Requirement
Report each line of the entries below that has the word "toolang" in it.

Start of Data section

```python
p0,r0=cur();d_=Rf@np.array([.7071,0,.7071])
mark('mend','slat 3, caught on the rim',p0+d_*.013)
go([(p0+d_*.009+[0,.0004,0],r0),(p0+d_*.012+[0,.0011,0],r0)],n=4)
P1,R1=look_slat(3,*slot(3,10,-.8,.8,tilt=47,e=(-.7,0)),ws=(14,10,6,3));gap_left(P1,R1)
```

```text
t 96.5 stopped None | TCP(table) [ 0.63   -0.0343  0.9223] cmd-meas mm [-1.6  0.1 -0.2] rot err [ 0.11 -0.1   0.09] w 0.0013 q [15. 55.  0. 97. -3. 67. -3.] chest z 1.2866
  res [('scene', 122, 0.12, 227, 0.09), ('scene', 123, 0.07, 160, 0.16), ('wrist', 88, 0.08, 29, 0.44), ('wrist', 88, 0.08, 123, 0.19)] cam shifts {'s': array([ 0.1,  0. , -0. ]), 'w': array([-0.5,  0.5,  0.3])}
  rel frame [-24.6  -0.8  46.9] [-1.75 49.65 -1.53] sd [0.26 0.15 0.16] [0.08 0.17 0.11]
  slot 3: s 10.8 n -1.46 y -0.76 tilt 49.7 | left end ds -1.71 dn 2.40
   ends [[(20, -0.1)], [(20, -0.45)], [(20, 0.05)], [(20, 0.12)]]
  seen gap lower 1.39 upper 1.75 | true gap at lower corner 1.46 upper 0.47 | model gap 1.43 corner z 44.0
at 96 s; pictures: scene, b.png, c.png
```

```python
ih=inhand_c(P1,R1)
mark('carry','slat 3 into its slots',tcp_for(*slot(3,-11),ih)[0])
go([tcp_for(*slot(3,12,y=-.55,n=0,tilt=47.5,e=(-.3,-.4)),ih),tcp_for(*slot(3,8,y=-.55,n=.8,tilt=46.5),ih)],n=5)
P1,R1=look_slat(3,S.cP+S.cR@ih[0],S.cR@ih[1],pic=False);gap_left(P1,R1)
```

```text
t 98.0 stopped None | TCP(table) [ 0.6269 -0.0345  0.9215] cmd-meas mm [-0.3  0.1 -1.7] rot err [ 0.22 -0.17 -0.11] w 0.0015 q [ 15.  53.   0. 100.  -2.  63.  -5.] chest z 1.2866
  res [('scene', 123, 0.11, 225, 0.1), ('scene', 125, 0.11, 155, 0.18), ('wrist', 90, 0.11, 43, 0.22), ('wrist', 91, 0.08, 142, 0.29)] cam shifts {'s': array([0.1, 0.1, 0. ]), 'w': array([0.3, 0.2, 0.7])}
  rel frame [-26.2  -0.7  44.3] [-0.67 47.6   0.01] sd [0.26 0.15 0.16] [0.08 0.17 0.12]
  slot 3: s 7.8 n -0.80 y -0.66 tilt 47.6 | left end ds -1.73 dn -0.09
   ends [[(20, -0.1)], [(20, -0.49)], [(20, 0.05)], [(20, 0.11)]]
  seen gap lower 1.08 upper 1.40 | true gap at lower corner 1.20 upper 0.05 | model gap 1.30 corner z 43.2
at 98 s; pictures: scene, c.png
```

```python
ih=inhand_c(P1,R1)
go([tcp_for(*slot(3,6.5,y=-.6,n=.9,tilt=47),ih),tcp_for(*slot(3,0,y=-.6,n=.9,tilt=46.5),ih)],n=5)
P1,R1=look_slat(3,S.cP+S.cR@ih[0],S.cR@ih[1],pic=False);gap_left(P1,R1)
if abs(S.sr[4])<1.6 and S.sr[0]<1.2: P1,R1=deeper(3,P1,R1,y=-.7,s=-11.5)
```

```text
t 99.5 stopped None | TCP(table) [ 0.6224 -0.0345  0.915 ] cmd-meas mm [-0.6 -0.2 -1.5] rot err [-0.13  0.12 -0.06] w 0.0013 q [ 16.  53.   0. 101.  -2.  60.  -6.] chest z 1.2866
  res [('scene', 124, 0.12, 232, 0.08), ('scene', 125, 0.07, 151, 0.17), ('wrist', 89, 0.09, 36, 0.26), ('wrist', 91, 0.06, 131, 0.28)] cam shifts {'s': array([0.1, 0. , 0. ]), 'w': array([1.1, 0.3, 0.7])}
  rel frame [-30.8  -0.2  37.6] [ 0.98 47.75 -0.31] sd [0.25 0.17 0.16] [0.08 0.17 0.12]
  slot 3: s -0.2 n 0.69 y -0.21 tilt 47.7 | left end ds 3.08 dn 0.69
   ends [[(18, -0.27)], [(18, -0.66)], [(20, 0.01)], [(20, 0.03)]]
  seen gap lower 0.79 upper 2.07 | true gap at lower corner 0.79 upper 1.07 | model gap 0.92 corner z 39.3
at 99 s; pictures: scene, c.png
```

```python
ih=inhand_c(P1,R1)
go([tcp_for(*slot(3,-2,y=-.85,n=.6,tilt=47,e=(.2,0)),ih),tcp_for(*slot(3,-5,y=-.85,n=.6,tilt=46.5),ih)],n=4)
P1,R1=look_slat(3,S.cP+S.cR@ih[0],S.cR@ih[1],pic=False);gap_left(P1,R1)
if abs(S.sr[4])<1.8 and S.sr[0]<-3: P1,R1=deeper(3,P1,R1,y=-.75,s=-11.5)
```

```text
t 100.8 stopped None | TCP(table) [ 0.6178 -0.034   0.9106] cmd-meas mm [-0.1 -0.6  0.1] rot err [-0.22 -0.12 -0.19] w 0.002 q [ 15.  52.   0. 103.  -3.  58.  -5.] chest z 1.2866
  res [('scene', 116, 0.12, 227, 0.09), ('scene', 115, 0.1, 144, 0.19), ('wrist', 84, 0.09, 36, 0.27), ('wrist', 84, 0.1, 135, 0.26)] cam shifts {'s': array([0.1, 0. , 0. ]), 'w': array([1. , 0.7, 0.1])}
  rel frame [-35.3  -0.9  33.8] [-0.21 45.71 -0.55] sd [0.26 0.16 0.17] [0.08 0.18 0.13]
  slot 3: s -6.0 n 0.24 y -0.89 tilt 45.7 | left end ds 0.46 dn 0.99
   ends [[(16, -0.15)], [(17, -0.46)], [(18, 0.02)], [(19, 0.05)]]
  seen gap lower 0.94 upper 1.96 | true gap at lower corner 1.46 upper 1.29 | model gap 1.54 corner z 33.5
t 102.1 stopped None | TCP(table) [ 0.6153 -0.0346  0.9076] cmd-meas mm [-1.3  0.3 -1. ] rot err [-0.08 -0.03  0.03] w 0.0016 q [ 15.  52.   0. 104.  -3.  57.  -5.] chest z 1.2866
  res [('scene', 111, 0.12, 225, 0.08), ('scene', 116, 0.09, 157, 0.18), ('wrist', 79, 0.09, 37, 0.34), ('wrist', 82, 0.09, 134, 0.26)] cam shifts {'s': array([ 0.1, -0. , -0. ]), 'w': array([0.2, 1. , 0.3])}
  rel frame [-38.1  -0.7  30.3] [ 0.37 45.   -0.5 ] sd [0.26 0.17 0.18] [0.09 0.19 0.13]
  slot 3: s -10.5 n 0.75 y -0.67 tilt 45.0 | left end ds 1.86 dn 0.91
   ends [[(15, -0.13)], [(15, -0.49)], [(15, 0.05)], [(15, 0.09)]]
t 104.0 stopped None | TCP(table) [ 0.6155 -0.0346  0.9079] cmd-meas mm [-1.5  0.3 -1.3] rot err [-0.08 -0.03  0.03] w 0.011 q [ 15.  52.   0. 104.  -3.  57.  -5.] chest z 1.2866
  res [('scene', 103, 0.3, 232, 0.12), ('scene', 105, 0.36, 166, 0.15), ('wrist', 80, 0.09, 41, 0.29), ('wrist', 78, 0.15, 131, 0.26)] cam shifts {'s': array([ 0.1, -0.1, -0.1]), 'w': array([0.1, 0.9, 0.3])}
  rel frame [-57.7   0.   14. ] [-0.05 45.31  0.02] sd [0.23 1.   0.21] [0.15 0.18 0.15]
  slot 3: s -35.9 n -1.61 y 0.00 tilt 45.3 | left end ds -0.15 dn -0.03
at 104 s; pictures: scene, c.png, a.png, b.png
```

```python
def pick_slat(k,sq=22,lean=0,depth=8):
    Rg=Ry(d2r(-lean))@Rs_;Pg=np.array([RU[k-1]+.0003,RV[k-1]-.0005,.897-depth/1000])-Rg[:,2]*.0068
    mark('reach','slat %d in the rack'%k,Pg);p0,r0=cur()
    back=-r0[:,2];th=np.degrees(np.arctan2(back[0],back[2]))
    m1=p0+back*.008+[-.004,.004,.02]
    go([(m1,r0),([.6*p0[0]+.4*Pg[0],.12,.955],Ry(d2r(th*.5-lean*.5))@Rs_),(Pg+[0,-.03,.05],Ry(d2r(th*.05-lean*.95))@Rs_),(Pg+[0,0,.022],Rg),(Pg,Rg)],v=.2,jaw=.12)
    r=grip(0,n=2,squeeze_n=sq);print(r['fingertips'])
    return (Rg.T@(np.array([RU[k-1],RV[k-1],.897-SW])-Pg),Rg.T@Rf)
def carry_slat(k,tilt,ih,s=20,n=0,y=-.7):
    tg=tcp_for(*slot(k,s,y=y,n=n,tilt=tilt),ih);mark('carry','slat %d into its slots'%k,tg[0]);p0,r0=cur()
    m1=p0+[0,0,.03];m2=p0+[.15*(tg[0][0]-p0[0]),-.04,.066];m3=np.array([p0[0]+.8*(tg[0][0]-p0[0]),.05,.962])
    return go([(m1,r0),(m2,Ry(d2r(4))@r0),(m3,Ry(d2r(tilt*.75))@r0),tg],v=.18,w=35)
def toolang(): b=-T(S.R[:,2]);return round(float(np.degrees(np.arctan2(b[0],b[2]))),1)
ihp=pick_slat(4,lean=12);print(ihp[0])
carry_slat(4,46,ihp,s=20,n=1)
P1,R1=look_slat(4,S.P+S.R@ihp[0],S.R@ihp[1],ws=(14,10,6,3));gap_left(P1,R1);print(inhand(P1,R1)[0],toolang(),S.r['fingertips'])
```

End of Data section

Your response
def toolang(): b=-T(S.R[:,2]);return round(float(np.degrees(np.arctan2(b[0],b[2]))),1)
P1,R1=look_slat(4,S.P+S.R@ihp[0],S.R@ihp[1],ws=(14,10,6,3));gap_left(P1,R1);print(inhand(P1,R1)[0],toolang(),S.r['fingertips'])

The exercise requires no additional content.